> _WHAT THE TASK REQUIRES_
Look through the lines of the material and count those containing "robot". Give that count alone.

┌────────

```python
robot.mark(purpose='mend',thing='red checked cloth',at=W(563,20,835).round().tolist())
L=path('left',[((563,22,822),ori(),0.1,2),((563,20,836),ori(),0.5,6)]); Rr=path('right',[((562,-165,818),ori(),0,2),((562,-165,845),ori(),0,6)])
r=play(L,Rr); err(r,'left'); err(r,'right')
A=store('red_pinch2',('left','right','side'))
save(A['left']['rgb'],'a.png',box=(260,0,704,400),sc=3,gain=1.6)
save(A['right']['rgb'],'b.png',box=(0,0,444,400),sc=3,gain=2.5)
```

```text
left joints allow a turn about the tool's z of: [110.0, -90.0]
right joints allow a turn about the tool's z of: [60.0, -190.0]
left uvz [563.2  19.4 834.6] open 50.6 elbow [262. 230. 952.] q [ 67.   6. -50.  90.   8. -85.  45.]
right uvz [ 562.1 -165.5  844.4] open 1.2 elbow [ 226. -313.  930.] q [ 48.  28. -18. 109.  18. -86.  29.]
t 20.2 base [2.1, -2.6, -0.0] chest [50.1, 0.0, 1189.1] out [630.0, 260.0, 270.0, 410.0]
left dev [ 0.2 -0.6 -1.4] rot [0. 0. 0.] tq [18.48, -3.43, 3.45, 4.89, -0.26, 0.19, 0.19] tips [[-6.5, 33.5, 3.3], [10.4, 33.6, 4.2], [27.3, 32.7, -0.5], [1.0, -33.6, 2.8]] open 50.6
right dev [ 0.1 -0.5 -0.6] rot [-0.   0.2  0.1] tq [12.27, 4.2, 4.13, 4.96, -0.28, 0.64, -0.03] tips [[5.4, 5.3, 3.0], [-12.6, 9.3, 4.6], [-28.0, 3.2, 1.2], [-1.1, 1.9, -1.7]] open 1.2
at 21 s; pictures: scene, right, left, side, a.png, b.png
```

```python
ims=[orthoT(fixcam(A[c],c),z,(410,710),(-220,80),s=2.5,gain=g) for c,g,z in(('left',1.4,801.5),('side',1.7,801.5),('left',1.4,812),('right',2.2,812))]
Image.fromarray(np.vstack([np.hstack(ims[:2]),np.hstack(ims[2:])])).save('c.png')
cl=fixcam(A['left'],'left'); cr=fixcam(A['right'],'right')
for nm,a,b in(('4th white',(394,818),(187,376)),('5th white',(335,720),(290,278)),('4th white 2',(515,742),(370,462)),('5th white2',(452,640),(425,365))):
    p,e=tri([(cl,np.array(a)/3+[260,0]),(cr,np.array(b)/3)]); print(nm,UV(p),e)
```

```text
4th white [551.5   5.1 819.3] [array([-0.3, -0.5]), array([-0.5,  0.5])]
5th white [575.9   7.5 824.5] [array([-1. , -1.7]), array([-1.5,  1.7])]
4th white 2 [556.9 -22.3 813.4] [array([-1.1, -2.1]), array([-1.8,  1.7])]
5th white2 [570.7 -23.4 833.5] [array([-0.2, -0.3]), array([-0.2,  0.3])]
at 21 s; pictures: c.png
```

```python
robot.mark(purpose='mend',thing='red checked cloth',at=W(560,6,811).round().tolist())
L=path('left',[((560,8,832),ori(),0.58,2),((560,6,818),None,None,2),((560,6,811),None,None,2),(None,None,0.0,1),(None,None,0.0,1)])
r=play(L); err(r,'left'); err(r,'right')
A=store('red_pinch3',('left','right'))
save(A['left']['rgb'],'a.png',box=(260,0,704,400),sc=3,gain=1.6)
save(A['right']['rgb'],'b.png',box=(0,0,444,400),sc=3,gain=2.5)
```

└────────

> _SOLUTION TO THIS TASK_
2